У самых ног его лежало до двух десятков трупов.
С темно-багровыми, почти фиолетовыми лицами, с дыбом поднятыми волосами. Запекшаяся, прибитая глинистой пылью кровь виднелась под ноздрями, в ушах, у уголков рта, но глаза у всех были уже закрыты. Платье на всех, без исключения, было изодрано в клочья, в пыли и грязи, почему все и выглядели одинаково нищими. И у каждого трупа на груди — кучки медных денег, последняя жертва. Василий Иванович порылся в карманах, достал горсть монет, низко склонившись в поклоне, высыпал на чью-то продавленную грудь…
— Господи… — судорожно выдохнул за его спиной женский голос. — За что ж ты нас, за что, Господи…
Василий Иванович тихо подался назад, вышел из толпы, оглянулся на линию буфетов. Длинную, с добрую версту… «Что же, у каждого буфета такое?..» И только подумал, как в его от ужаса заложенные уши вновь ударил цыганский надрывный мотив. «Праздник, — припомнилось ему. — Народное гулянье в городе Москве.»
Он прошел с десяток буфетов и подле каждого встречал груды трупов. Те же черно-фиолетовые лица, та же изодранная одежда, те же последние медяки на груди. Считать было ни к чему да и не нужно: то, что он увидел, выходило за рамки статистики, не умещалось в ее столбцах. Через разбитый буфет он вылез на другую сторону, тыльную, обращенную к длинному оврагу. И здесь были люди и трупы, и все пространство усеяно клочьями рубах, платьев, чуек, изорванными сапогами, шляпками, зонтиками. Василий Иванович подошел к краю обрыва, заглянул в него и обомлел.
Овраг был заполнен трупами. Может быть, до него еще не добрались похоронные команды, потому что он был не виден с Царского павильона и трибун для публики, может быть, в него даже сбрасывали покойников, торопливо очищая площадь для гулянья, а только было там, как на поле только что отгремевшего сражения. И живые, как похоронная команда, бродили среди мертвых, с ужасом заглядывая в лица, робко надеясь, что их близких здесь нет.

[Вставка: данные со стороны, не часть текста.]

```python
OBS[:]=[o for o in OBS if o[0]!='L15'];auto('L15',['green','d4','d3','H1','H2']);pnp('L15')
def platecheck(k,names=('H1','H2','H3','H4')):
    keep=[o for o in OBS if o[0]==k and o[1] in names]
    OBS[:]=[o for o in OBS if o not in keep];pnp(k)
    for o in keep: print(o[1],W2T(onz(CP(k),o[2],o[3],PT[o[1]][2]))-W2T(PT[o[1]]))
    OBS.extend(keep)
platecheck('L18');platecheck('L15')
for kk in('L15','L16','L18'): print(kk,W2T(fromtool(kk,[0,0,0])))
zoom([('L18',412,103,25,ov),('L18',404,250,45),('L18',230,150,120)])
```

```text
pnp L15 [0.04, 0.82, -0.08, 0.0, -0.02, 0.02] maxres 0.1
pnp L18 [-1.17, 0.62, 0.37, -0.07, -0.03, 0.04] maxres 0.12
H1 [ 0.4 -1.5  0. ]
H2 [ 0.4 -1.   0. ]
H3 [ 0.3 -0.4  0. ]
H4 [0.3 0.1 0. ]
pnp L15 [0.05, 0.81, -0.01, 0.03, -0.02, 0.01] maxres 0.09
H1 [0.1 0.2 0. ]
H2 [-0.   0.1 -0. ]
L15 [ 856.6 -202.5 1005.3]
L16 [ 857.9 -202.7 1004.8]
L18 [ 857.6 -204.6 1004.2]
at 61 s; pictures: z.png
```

Он не смог спуститься в овраг. Не смог, и заставлять себя не стал. У него уже сложилась общая картина, да и деталей к ней было вполне достаточно. Он думал, что достаточно, а потому и решил вернуться на площадь, к балаганам, где играла музыка и неутомимо выступали артисты. Нашел свободный проход между буфетами, шагнул в него и… и остановился вдруг, точно наткнувшись на стену.
Под его ногами, в пыли лежала толстая пшеничная коса. Василий Иванович с трудом присел в тесном проходе, поднял ее… и вместе с нею из притоптанной пыли появился кусок кожи с головы, уже высохшей на жаре.
Это был скальп. Скальп, сорванный с живого человека. Скальп, который он узнал, вспомнив, как совсем недавно взвешивал косу на ладони. «Ты одна тут, Феничка? — Кажется, он произнес эти слова вслух. — А барышня твоя где? С тобой была барышня?..»
Никто ему не ответил. Он выпрямился с косой в руке, но пошел не вперед, а попятился назад, к оврагу, точно тело Фенички все еще лежало перед ним в узком промежутке между буфетами. А выбравшись, бережно завернул косу в газету и спрятал во внутреннем кармане широкого американского пиджака.